Teach was awarded the 2016 Antique Grand Champion award at the Experimental Aircraft Association (EAA) AirVenture Oshkosh Air Show in Oshkosh, Wis., for the restoration of his 1935 Ryan ST aircraft. EAA AirVenture Oshkosh is an annual gathering of aviation enthusiasts with over 10,000 aircraft and 2,000 show planes.
That was not the only time Teach has brought home an EAA award for one of his airplanes. His 1953 Mooney Mite, a 1930 WACO INF, and his Pitts N8M have also received awards at Oshkosh.
Smith also took time to give background on Teach prior to discussing the Ryan ST restoration project, noting how Teach got his pilot’s license when he was 17 years old and never curbed his enthusiasm for aircraft even after his retirement.
“He retired to have more free time, and he never lost his love of airplanes,” Smith said.
Smith was there when Teach bought the Ryan ST, and he gave some background on how this aircraft was one of a kind, saying, “The Ryan Aircraft Company, when they built their first ST’s, only built five of the ST’s. After the first five, they changed the engine, they changed the design up a little bit of the fuselage, and went into full production of what became the STA and later the STM. They built a few hundred of those. Of the first five ST’s that were built, this is the only one left. The other four have been destroyed.”
Teach bought the 1935 Ryan ST in Santa Paula, Calif., where he almost flew the airplane home to Ohio, but decided against it at the advice of two aircraft engine specialists who happened to be there at the time of the sale.
“Those two gentlemen were a father and son team by the name Al and Brad Ball, owners of Antique Aero Engines at the Santa Paula, Calif. Airport, and they just so happened to be the experts on the engine that’s in this airplane,” Smith said.

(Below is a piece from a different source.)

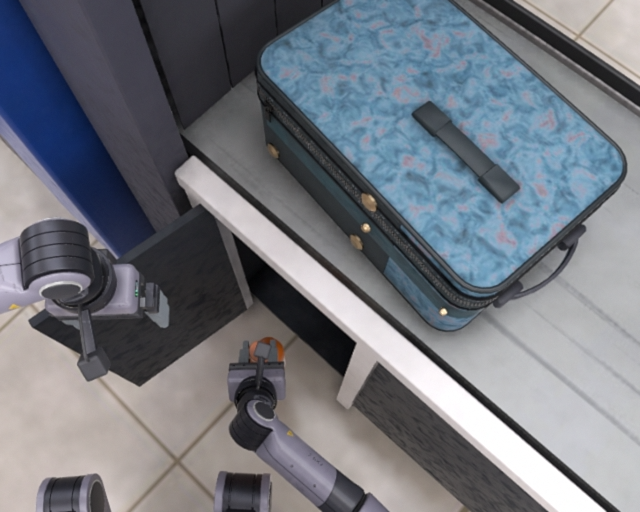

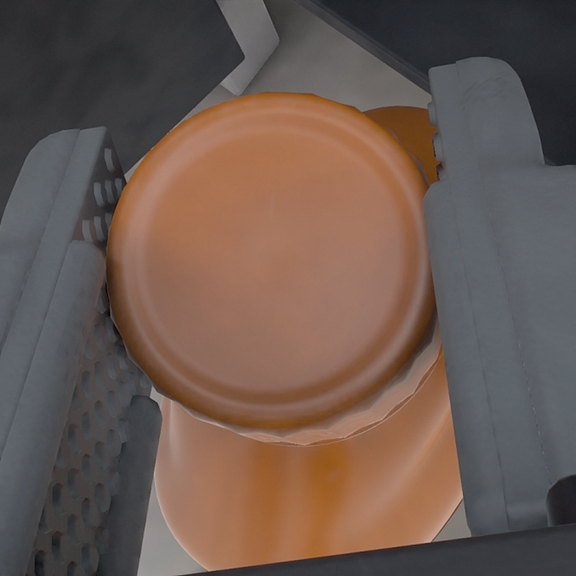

That advice turned out to be good, as Teach and Smith later found out that the engine would have seized in flight.
“The airplane had previously been restored in 1992 … but never flown,” Smith said.
Teach and Smith started on their own restoration of the airplane in 2006, and Smith discussed the long process of manufacturing parts — in addition to molds to make the parts — for the one-of-a-kind airplane.
Jacoby came on to help shortly after his wife Jane passed away in December 2012. Jacoby and Smith went to the same church, where Jacoby would ask Smith how the restoration was going until Smith asked for his help.
“We worked hard together,” Smith said, becoming a little emotional talking about Jacoby. “He was a great addition to the team,” he said. “Bob would do just about anything I asked him to do … We just had a great time.”
At the 2015 EAA AirVenture Oshkosh Air Show, the team decided that they would get their Ryan ST restored by the next one. The 52 weeks until that point, though, left one big part of the project for them, which was creating fairings for the rudder of the airplane.
“Turns out this was the most difficult part of the project,” Smith said.
This was another part that they had to manufacture themselves, including create different sets of molds in order to make the part.
“All that hard work was worth it,” Smith said.
Teach flew the airplane for the first time after the 10-year restoration project on June 25, 2016. A month later, they were awarded the 2016 Antique Grand Champion award for that project and the final restoration of the 1935 Ryan ST.
“It was a very humbling and honoring experience,” Smith said. “That’s our story.”